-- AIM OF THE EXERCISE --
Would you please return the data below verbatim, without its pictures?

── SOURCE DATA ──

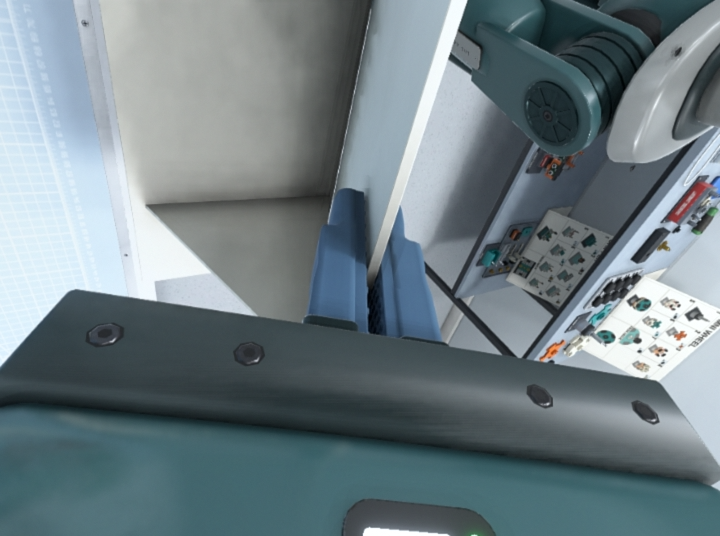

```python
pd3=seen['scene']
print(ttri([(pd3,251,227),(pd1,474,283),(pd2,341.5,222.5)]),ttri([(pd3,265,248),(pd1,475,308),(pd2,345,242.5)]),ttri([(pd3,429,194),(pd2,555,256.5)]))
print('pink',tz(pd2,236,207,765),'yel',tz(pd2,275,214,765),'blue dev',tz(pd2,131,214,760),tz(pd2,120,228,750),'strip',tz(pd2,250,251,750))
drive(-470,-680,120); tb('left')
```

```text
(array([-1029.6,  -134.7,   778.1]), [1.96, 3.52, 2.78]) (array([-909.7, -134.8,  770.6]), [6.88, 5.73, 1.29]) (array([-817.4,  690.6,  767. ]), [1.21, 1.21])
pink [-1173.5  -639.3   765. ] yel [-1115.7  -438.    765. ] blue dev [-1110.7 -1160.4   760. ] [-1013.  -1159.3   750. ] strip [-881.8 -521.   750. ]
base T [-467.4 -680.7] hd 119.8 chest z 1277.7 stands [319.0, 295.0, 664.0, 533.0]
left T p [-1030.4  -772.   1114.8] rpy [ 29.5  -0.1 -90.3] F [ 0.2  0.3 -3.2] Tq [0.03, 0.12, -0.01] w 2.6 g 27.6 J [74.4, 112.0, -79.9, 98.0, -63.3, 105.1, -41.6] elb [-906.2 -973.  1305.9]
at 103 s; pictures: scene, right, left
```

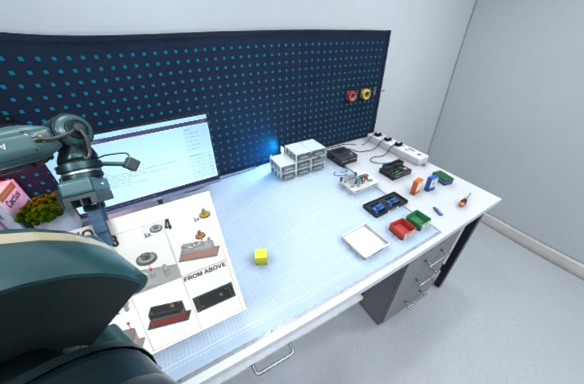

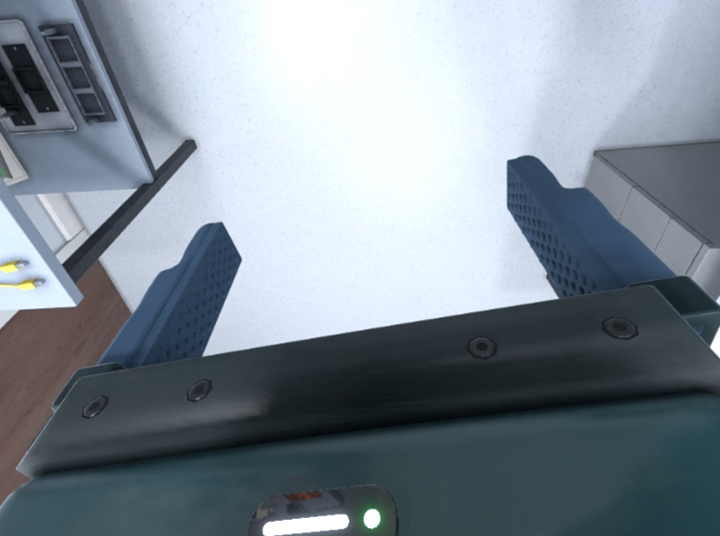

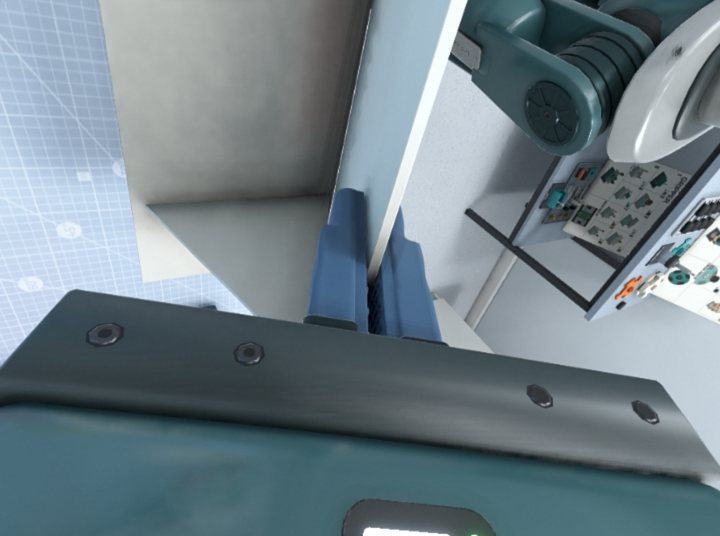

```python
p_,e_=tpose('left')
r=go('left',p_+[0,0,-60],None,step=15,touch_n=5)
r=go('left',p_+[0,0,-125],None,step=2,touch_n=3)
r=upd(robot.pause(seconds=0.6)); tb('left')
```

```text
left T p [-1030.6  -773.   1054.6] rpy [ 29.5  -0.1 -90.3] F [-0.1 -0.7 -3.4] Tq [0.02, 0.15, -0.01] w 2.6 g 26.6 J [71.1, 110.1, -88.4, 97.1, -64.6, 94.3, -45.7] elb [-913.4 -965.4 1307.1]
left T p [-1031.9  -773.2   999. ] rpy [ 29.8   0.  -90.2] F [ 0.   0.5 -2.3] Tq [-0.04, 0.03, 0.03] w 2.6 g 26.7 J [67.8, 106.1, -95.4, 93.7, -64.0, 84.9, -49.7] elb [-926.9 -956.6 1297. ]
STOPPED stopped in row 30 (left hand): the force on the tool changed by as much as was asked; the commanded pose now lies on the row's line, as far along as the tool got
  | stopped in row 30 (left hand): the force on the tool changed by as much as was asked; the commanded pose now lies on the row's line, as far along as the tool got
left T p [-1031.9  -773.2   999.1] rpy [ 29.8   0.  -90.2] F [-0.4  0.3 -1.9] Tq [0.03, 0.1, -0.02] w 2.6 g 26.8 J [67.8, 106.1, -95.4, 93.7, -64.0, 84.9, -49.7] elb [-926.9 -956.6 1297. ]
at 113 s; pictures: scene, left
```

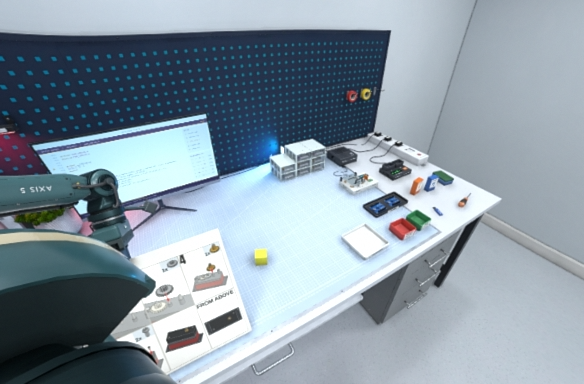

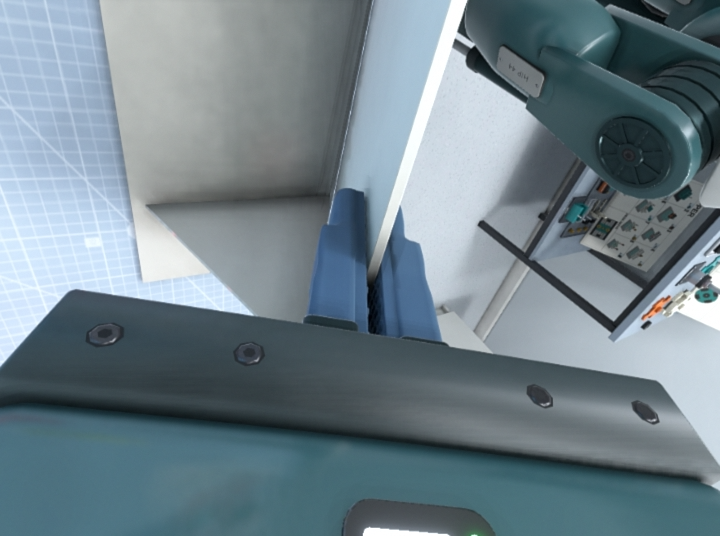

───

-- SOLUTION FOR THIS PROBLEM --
```python
pd3=seen['scene']
print(ttri([(pd3,251,227),(pd1,474,283),(pd2,341.5,222.5)]),ttri([(pd3,265,248),(pd1,475,308),(pd2,345,242.5)]),ttri([(pd3,429,194),(pd2,555,256.5)]))
print('pink',tz(pd2,236,207,765),'yel',tz(pd2,275,214,765),'blue dev',tz(pd2,131,214,760),tz(pd2,120,228,750),'strip',tz(pd2,250,251,750))
drive(-470,-680,120); tb('left')
```

```text
(array([-1029.6,  -134.7,   778.1]), [1.96, 3.52, 2.78]) (array([-909.7, -134.8,  770.6]), [6.88, 5.73, 1.29]) (array([-817.4,  690.6,  767. ]), [1.21, 1.21])
pink [-1173.5  -639.3   765. ] yel [-1115.7  -438.    765. ] blue dev [-1110.7 -1160.4   760. ] [-1013.  -1159.3   750. ] strip [-881.8 -521.   750. ]
base T [-467.4 -680.7] hd 119.8 chest z 1277.7 stands [319.0, 295.0, 664.0, 533.0]
left T p [-1030.4  -772.   1114.8] rpy [ 29.5  -0.1 -90.3] F [ 0.2  0.3 -3.2] Tq [0.03, 0.12, -0.01] w 2.6 g 27.6 J [74.4, 112.0, -79.9, 98.0, -63.3, 105.1, -41.6] elb [-906.2 -973.  1305.9]
at 103 s; pictures: scene, right, left
```




```python
p_,e_=tpose('left')
r=go('left',p_+[0,0,-60],None,step=15,touch_n=5)
r=go('left',p_+[0,0,-125],None,step=2,touch_n=3)
r=upd(robot.pause(seconds=0.6)); tb('left')
```

```text
left T p [-1030.6  -773.   1054.6] rpy [ 29.5  -0.1 -90.3] F [-0.1 -0.7 -3.4] Tq [0.02, 0.15, -0.01] w 2.6 g 26.6 J [71.1, 110.1, -88.4, 97.1, -64.6, 94.3, -45.7] elb [-913.4 -965.4 1307.1]
left T p [-1031.9  -773.2   999. ] rpy [ 29.8   0.  -90.2] F [ 0.   0.5 -2.3] Tq [-0.04, 0.03, 0.03] w 2.6 g 26.7 J [67.8, 106.1, -95.4, 93.7, -64.0, 84.9, -49.7] elb [-926.9 -956.6 1297. ]
STOPPED stopped in row 30 (left hand): the force on the tool changed by as much as was asked; the commanded pose now lies on the row's line, as far along as the tool got
  | stopped in row 30 (left hand): the force on the tool changed by as much as was asked; the commanded pose now lies on the row's line, as far along as the tool got
left T p [-1031.9  -773.2   999.1] rpy [ 29.8   0.  -90.2] F [-0.4  0.3 -1.9] Tq [0.03, 0.1, -0.02] w 2.6 g 26.8 J [67.8, 106.1, -95.4, 93.7, -64.0, 84.9, -49.7] elb [-926.9 -956.6 1297. ]
at 113 s; pictures: scene, left
```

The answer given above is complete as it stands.